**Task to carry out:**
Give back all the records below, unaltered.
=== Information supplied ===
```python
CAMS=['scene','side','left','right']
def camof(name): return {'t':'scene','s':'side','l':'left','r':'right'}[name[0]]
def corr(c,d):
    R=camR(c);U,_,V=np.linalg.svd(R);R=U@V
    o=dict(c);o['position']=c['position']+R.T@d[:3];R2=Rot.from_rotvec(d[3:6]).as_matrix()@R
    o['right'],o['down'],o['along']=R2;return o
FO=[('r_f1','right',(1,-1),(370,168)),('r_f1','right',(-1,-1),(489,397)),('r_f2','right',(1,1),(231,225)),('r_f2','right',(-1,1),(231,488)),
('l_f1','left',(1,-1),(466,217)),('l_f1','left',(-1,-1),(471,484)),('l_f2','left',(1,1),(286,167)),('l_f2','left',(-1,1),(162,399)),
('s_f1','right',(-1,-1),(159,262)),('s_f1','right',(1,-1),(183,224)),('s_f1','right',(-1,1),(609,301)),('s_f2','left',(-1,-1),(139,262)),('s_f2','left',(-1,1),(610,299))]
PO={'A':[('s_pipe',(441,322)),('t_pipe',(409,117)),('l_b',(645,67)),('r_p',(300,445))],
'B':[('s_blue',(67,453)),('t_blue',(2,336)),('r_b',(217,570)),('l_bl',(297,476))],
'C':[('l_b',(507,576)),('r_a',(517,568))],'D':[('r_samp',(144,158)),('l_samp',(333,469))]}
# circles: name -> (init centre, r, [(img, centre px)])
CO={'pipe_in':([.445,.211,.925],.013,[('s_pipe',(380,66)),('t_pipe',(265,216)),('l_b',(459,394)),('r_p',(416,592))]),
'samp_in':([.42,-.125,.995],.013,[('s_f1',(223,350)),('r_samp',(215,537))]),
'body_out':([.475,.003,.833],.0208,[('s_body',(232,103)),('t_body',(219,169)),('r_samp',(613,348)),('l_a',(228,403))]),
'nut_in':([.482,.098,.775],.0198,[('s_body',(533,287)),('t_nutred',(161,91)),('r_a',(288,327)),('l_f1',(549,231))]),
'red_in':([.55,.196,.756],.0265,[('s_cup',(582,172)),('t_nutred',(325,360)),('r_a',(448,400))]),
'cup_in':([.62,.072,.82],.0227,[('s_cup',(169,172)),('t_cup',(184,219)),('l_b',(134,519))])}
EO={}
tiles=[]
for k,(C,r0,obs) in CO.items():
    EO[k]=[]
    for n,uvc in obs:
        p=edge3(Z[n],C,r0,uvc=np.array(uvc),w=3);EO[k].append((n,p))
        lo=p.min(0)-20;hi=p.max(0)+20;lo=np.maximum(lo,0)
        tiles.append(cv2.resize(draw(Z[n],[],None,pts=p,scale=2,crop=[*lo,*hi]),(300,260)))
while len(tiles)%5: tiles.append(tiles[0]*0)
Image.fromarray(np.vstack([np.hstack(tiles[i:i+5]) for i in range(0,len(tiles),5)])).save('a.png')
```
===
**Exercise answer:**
```python
CAMS=['scene','side','left','right']
def camof(name): return {'t':'scene','s':'side','l':'left','r':'right'}[name[0]]
def corr(c,d):
    R=camR(c);U,_,V=np.linalg.svd(R);R=U@V
    o=dict(c);o['position']=c['position']+R.T@d[:3];R2=Rot.from_rotvec(d[3:6]).as_matrix()@R
    o['right'],o['down'],o['along']=R2;return o
FO=[('r_f1','right',(1,-1),(370,168)),('r_f1','right',(-1,-1),(489,397)),('r_f2','right',(1,1),(231,225)),('r_f2','right',(-1,1),(231,488)),
('l_f1','left',(1,-1),(466,217)),('l_f1','left',(-1,-1),(471,484)),('l_f2','left',(1,1),(286,167)),('l_f2','left',(-1,1),(162,399)),
('s_f1','right',(-1,-1),(159,262)),('s_f1','right',(1,-1),(183,224)),('s_f1','right',(-1,1),(609,301)),('s_f2','left',(-1,-1),(139,262)),('s_f2','left',(-1,1),(610,299))]
PO={'A':[('s_pipe',(441,322)),('t_pipe',(409,117)),('l_b',(645,67)),('r_p',(300,445))],
'B':[('s_blue',(67,453)),('t_blue',(2,336)),('r_b',(217,570)),('l_bl',(297,476))],
'C':[('l_b',(507,576)),('r_a',(517,568))],'D':[('r_samp',(144,158)),('l_samp',(333,469))]}
# circles: name -> (init centre, r, [(img, centre px)])
CO={'pipe_in':([.445,.211,.925],.013,[('s_pipe',(380,66)),('t_pipe',(265,216)),('l_b',(459,394)),('r_p',(416,592))]),
'samp_in':([.42,-.125,.995],.013,[('s_f1',(223,350)),('r_samp',(215,537))]),
'body_out':([.475,.003,.833],.0208,[('s_body',(232,103)),('t_body',(219,169)),('r_samp',(613,348)),('l_a',(228,403))]),
'nut_in':([.482,.098,.775],.0198,[('s_body',(533,287)),('t_nutred',(161,91)),('r_a',(288,327)),('l_f1',(549,231))]),
'red_in':([.55,.196,.756],.0265,[('s_cup',(582,172)),('t_nutred',(325,360)),('r_a',(448,400))]),
'cup_in':([.62,.072,.82],.0227,[('s_cup',(169,172)),('t_cup',(184,219)),('l_b',(134,519))])}
EO={}
tiles=[]
for k,(C,r0,obs) in CO.items():
    EO[k]=[]
    for n,uvc in obs:
        p=edge3(Z[n],C,r0,uvc=np.array(uvc),w=3);EO[k].append((n,p))
        lo=p.min(0)-20;hi=p.max(0)+20;lo=np.maximum(lo,0)
        tiles.append(cv2.resize(draw(Z[n],[],None,pts=p,scale=2,crop=[*lo,*hi]),(300,260)))
while len(tiles)%5: tiles.append(tiles[0]*0)
Image.fromarray(np.vstack([np.hstack(tiles[i:i+5]) for i in range(0,len(tiles),5)])).save('a.png')
```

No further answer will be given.